Anatole Kaletsky is failing to declare his interest
The journalist writes a Times economics column while holding a stake in a fund management company, says Richard Brooks
One of Britain's foremost economic commentators has been analysing and predicting the financial markets without declaring his interest in a company trading in those very subjects, The First Post can reveal.
Award-winning financial journalist Anatole Kaletsky writes a weekly economics column in the Times, in which for a long time he has taken a far more upbeat tone than almost every other commentator on the world's financial woes.
In January this year, for example, he called the credit crisis "almost over". As stock markets tumbled in July he concluded another piece suggesting problems were overblown by declaring that "market prices are sometimes plain wrong".
What Kaletsky failed to mention in these and all his other weekly columns, as well as in several appearances as an economics pundit on TV programmes including the BBC's Newsnight, is that since 1999 he has been chief economist of a financial services company called GaveKal.

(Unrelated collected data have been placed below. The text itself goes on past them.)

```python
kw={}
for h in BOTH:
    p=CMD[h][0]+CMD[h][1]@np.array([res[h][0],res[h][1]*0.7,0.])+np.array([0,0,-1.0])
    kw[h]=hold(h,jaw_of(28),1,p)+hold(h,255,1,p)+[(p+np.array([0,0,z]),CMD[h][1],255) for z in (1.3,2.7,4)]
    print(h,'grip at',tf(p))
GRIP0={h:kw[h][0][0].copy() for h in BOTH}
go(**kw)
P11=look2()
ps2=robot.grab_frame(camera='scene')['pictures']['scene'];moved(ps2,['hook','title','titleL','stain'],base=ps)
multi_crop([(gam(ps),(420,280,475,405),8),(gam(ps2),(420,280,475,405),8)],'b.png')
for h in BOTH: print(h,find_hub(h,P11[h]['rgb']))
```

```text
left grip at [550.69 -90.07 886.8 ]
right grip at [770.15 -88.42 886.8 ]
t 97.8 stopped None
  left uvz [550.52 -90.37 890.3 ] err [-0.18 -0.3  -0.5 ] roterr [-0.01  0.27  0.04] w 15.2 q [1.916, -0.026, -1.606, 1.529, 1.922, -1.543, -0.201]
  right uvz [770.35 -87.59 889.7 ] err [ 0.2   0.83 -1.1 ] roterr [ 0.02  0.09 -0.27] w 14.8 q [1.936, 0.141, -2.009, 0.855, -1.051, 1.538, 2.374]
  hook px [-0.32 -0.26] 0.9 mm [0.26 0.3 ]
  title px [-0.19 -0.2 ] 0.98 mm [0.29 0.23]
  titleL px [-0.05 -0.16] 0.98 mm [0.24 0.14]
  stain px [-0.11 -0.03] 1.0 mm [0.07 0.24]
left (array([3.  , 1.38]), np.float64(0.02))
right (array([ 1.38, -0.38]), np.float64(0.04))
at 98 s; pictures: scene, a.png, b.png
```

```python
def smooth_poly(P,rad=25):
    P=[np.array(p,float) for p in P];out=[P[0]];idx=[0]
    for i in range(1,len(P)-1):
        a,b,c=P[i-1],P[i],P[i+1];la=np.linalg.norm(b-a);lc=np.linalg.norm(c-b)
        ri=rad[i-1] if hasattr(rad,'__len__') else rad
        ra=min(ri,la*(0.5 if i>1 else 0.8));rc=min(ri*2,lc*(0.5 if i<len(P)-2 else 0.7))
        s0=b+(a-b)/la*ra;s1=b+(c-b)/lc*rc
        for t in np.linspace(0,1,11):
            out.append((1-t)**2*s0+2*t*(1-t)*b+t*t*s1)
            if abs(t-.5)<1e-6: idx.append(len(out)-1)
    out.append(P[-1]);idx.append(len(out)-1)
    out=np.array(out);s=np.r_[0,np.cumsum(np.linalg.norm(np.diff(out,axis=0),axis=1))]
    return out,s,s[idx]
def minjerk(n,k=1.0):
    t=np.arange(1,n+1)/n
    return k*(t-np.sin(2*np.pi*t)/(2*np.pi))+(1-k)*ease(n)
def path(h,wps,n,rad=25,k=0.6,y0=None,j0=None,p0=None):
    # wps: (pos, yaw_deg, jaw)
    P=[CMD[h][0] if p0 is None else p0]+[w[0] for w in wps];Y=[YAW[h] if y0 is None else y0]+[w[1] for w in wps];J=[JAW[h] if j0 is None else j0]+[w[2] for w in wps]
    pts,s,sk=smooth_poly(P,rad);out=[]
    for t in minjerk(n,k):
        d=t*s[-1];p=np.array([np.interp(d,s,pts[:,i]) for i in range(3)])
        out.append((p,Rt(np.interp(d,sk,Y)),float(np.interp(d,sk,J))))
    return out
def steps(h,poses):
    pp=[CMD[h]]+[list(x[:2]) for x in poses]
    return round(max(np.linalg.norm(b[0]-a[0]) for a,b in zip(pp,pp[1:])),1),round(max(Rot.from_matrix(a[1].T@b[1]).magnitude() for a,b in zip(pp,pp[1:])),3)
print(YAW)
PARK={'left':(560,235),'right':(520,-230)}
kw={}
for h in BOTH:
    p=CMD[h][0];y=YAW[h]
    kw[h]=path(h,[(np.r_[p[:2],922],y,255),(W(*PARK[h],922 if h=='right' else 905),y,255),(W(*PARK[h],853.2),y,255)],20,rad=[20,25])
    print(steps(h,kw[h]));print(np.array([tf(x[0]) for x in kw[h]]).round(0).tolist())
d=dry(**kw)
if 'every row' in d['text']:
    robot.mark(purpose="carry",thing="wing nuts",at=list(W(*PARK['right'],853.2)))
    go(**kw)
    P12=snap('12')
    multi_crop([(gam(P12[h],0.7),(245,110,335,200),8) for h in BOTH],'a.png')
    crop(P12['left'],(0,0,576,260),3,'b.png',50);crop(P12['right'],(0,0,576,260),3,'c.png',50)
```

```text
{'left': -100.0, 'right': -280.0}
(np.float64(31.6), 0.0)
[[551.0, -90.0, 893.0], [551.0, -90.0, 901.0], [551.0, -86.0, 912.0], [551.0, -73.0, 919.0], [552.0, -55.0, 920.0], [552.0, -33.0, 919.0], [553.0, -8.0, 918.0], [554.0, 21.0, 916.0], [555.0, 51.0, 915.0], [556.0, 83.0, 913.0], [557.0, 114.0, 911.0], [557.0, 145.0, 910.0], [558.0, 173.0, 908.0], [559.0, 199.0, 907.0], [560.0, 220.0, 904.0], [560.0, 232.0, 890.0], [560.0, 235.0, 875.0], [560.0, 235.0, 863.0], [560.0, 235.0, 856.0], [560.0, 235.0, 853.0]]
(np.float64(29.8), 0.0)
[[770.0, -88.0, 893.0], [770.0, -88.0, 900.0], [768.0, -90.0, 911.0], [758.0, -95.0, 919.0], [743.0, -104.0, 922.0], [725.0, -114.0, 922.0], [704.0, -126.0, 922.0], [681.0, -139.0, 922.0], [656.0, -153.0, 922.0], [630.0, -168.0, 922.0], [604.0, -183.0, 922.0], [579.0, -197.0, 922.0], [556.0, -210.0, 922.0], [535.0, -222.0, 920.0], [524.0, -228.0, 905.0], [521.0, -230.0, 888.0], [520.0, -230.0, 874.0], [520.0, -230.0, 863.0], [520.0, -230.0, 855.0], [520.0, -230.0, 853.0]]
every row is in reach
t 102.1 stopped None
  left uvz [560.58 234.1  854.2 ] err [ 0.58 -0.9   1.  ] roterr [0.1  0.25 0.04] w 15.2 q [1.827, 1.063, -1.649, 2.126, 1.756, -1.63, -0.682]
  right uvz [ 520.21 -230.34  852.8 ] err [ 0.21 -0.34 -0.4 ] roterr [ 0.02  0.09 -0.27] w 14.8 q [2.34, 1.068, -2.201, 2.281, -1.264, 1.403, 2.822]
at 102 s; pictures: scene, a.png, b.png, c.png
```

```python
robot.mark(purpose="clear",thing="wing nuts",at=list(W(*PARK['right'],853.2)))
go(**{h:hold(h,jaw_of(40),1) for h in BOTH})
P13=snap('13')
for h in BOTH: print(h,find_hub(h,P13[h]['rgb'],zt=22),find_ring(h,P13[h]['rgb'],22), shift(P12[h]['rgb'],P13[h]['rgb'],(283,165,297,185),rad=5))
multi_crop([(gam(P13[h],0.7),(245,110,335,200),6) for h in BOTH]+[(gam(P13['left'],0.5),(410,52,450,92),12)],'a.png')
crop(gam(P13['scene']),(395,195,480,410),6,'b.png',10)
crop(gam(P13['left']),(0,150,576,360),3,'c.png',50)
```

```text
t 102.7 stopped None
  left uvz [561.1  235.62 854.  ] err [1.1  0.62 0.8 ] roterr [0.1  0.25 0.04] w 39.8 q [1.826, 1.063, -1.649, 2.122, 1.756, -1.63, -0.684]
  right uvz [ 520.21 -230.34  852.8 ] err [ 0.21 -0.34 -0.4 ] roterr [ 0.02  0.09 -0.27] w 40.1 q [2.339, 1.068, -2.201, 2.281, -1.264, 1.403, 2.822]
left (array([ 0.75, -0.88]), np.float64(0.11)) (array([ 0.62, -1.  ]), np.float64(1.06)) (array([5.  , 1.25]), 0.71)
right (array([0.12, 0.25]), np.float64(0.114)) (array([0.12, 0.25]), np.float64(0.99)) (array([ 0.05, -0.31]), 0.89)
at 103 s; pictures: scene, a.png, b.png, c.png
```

The firm, whose name is an amalgam of Kaletsky's and French co-founder Charles Gave's names, was initially set up as a pure research operation but in 2006 moved into fund management.
GaveKal's first fund, based in Ireland, is called GaveKal Platform Company fund. It is a 'long only' fund, which means that it only holds stocks rather than betting against them by 'shorting' them.
The 'platform companies' the fund invests in are firms that have outsourced most of their physical operations and trade on their brand and marketing, a trend catalogued in Kaletsky and Gave's book Brave New World.
GaveKal's website shows that at September this year the fund had a 'net performance' of -6.7 per cent and a 'rolling 12 month performance' of -16.3 per cent, reflecting worldwide stock market falls. In November 2007 Kaletsky acquired an even more explicit interest in the global financial crisis when GaveKal teamed up with a Texan firm "as a co-advisor of a hedge fund whose purpose is to profit from the unfolding European credit crunch".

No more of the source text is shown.